The CIC-BCCC-NRC TabularIoTAttack-2024 dataset is a comprehensive collection of IoT network traffic data generated as part of an advanced effort to create a reliable source for training and testing AI-powered IoT cybersecurity models. This dataset is designed to address modern challenges in detecting and identifying IoT-specific cyberattacks, offering a rich and diverse set of labeled data that reflects realistic IoT network behaviours.
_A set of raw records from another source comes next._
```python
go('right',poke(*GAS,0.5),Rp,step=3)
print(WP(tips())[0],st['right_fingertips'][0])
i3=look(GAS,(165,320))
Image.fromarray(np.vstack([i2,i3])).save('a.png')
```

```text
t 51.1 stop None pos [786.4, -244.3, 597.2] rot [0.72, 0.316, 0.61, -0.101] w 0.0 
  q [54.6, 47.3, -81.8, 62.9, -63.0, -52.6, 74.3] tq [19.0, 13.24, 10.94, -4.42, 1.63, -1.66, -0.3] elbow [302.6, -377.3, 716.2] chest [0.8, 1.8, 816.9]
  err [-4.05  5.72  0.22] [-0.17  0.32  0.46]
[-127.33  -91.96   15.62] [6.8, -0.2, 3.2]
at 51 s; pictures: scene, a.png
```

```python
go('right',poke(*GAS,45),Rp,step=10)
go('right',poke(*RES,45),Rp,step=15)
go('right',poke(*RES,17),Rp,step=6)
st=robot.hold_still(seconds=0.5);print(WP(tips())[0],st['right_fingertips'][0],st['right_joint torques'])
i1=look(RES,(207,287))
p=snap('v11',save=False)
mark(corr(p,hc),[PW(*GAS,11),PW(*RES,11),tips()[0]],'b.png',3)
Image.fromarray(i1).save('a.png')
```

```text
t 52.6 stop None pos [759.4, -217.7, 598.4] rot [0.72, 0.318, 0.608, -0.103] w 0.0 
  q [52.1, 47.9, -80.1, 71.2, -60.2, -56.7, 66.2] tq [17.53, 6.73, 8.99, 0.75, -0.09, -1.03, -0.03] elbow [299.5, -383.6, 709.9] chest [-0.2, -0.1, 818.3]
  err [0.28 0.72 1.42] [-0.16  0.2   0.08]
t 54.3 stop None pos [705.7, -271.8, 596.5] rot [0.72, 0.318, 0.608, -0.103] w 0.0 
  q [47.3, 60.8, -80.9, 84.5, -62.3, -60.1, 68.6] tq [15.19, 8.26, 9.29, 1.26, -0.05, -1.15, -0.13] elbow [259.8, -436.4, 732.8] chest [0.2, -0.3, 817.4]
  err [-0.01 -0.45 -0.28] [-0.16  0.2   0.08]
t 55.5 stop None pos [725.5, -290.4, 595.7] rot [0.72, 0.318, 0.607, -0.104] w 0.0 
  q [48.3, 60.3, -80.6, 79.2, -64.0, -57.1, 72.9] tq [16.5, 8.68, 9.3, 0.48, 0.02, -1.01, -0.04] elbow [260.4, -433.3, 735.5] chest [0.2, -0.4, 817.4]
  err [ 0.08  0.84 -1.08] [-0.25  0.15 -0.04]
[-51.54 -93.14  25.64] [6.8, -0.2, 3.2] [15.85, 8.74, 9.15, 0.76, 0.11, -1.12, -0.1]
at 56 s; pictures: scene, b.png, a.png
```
The CIC-BCCC-NRC TabularIoTAttack-2024 dataset includes a variety of network traffic data, augmented to simulate IoT environments with high fidelity. It was generated using both real IoT devices and simulated attack scenarios, which were conducted in a controlled lab environment including nine common available datasets:
Year | Original dataset | Augmented name |
---|---|---|
2019 | IoT Network Intrusion Dataset | CIC-BCCC-NRC IoT-HCRL-2019 |
2020 | MQTT-IoT-IDS-2020 | CIC-BCCC-NRC MQTTIoT-IDS-2020 |
2021 | TON IoT 2021 | CIC-BCCC-NRC TONIoT-2021 |
2022 | UQ IoT 2022 | CIC-BCCC-NRC UQ-IoT-2022 |
2022 | CIC IoT 2022 | CIC-BCCC-NRC IoT-2022 |
2022 | Edge-IIoTset | CIC-BCCC-NRC Edge-IIoTset-2022 |
2023 | CIC IoT 2023 | CIC-BCCC-NRC IoT-2023 |
2023 | ACI IoT Network Traffic Dataset 2023 | CIC-BCCC-NRC ACI-IoT-2023 |
2024 | CIC IoMT 2024 | CIC-BCCC-NRC IoMT-2024 |
The dataset extracted a wide array of network characteristics using CICFlowMeter, with each record containing relevant features such as network flows, timestamps, source/destination IPs and attack labels.
Tinshu Sasi, Arash Habibi Lashkari, Rongxing Lu, Pulei Xiong, Shahrear Iqbal, “An Efficient Self Attention-Based 1D-CNN-LSTM Network for IoT Attack Detection and Identification Using Network Traffic”, Journal of Information and Intelligence, 2024.